Murali was just 15 years old when he learnt the truth. To say that he was devastated would be an understatement. "Even with my thick glasses," he recalls, "I used to play cricket for my school as a fast bowler."
By the time he was 20, the power of his corrective lenses had gone up to +20! Still, he continued with his college education.
But soon it became so bad that he found it difficult to read his accountancy books or The Hindu, the newspaper he loved and devoured from the front page to the last every day!
"I had prepared myself for the eventuality," he says. "At night I had already become totally blind by then. But what saddened me was that I couldn't read The Hindu anymore!"
With his fading eyesight faded Murali's dream of becoming an IAS officer or a chartered accountant. But Murali did not give up. "I started looking at an alternative career, a different kind of life where there was no light," he says. "I decided not to sit idle and wallow in self-pity."
His family, an "ordinary, middle-class family", did not own any ancestral property. So Murali knew it was entirely up to him to go up or come down. "I do not know how I was motivated," he adds, "but I decided to go up."
As a first step, he enrolled himself for a course in Braille and stenography at a rehabilitation centre attached to a college. It was no easy task convincing the person in charge. His contention: "You are going to lose sight completely some time later. Why do you want to learn Braille now? Why make a coffin for yourself when you are alive?"
Murali was adamant. Most of those who were learning Braille at the centre were born blind. He on the other hand had been pushed into the world of darkness just a few months ago. But Murali passed the Braille and stenography tests with top honours. Now, he wanted to do 'something worthwhile in life.'
"I went to see the research officer at the rehabilitation centre in Chennai, and it was he who asked me, 'Why don't you do social work'?" Murali liked the suggestion and approached the Guild of Service for a reference letter to apply for a post-graduate course in social work.
That was when the incident with the unhelpful woman occurred. "I had to face a lot of humiliation," Murali remembers. "But I took every insult and every word of humiliation as a stepping stone."

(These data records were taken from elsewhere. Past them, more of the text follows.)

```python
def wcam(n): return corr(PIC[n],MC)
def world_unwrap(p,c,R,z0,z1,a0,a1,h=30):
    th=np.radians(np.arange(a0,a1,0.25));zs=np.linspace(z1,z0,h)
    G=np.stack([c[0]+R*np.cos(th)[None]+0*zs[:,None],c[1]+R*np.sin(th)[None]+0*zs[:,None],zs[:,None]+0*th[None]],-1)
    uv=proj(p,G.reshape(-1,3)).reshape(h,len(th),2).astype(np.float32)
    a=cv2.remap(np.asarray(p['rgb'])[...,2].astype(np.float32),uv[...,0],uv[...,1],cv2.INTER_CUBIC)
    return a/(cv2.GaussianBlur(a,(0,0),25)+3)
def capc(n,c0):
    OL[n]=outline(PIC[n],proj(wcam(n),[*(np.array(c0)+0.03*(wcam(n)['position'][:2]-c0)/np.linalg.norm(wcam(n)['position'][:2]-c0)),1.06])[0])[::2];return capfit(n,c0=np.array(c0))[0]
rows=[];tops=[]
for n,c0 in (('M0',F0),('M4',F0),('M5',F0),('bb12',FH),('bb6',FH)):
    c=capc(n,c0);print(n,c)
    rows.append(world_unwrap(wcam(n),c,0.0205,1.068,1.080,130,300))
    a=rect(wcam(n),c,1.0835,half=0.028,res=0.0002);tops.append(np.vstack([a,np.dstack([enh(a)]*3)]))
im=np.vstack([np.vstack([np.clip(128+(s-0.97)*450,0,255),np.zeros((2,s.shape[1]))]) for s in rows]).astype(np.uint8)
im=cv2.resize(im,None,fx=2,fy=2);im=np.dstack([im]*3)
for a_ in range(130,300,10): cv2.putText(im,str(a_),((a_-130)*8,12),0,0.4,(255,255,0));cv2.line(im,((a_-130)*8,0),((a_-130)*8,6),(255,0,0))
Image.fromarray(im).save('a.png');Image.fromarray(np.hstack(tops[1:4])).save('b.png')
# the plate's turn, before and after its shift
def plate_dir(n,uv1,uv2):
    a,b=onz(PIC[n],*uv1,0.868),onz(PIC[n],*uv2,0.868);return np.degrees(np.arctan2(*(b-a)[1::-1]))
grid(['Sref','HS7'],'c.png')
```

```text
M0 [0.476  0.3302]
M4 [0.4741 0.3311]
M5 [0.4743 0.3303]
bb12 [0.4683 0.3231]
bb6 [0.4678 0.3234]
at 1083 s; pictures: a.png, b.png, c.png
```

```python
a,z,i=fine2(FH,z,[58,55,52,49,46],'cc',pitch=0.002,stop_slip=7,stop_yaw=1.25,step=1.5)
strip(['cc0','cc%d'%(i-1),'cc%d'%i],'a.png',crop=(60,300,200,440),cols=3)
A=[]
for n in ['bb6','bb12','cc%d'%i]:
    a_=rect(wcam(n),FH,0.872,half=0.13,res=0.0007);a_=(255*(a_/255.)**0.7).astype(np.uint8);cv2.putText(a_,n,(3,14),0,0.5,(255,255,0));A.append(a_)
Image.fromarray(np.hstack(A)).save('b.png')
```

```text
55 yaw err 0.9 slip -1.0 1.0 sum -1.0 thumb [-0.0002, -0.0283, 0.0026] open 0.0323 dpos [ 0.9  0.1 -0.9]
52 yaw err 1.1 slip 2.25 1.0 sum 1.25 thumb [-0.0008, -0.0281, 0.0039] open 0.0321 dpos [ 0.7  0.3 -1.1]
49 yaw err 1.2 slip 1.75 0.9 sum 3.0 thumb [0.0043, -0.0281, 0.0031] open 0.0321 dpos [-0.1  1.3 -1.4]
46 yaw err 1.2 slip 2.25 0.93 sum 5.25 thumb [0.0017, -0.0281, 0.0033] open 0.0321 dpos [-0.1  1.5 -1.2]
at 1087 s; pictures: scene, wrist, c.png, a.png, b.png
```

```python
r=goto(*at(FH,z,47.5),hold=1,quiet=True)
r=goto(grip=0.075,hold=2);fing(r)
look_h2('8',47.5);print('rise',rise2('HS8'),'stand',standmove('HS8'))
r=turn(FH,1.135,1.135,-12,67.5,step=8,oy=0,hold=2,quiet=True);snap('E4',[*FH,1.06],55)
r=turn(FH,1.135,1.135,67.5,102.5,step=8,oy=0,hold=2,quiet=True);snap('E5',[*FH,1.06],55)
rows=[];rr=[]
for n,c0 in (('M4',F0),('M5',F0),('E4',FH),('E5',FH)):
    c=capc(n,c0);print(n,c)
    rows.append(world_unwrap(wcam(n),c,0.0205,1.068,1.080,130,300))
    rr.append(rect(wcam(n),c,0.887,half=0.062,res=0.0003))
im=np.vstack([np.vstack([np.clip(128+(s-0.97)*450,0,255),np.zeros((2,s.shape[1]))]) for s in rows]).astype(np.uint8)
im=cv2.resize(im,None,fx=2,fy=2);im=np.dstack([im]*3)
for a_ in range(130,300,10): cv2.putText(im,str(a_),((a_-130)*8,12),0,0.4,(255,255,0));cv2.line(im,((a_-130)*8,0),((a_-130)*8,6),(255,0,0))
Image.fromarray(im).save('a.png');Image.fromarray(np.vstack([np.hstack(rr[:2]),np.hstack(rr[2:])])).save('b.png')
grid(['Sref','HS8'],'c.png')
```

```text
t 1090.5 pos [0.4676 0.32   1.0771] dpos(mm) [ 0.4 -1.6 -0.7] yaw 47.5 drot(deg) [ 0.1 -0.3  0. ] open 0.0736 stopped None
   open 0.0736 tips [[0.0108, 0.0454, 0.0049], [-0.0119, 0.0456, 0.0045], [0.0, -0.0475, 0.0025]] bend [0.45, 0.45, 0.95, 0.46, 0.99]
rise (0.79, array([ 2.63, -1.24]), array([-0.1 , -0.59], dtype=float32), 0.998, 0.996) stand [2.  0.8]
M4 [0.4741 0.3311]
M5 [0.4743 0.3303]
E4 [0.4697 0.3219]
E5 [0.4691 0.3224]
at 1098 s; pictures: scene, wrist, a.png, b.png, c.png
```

Even before the results of his MSW (Master's in Social Work) examination were out, Murali joined the Bangalore-based Action on Disability and Development India, an organisation founded in the United Kingdom with networks in 18 countries. What made him confident about his abilities were the visits he made all alone to several unknown villages during the training period.
"I was a bit sceptical initially when they asked me to go to a village," he admits. "I asked myself, will I be able to do it? Is it possible? Then I convinced myself, yes, it is possible. The first day, they dropped me at the village and left."
Since then, Murali has been marching along. In the first village itself, he became a role model to a blind college student who had never gone anywhere alone.
"I told the boy not to take anyone's help when travelling to college or anywhere," he says. "That was the first counselling session I did, rather successfully!
"Till then, I had taken counselling from others. Now, there I was, counselling villagers on various issues. Because I was a disabled person and I went to them, villagers listened to me and did whatever I ask them to. Their attitude was, if he can come all the way from a village to help us we should do what he tells us!"
Today, Murali's work includes almost 20 days of travelling a month to various villages. Wherever he goes, the first question he is asked is whether he works in an orchestra. The second: why isn't he doing something that does not involve travelling, like managing a telephone booth?
But Murali is happy that he does not fit into the stereotypical image of a blind person and is doing something different. He has even travelled to The Netherlands all alone to obtain a diploma in development and social justice, a 50 day course sponsored by the Dutch ministry of foreign affairs and co-operation. "There were 20 participants from all over the world," Murali recalls, "and I was the only 'disabled' person in the group! I was not sure whether the group would accept me, but they all turned out to be so helpful!"
Back from the Netherlands with his diploma, Murali felt he was stagnating at the ADDI. So, he decided to join the Cheshire Homes Madras as a project leader, though he was of the opinion that the organisation "knew only charity and welfare and not development or human rights".
What attracted him were the new schemes laid out by the training and development unit of Leonard Cheshire International at Bangalore. They planned to improve the quality of life of the inmates and promote community-based services. Murali took the offer up as a challenge and decided to change Cheshire Homes into an institution for development and rehabilitation by involving the family and community.
The person who opposed him initially, Maureen Murari, in charge of the Chennai unit, later became his strongest supporter. "Without her, we could not possibly have seen the community project through," says Murali. "It was she who brought in the money [about £10,000 by the small grants scheme of the British deputy high commission, Chennai]; it was she who created a team for the project."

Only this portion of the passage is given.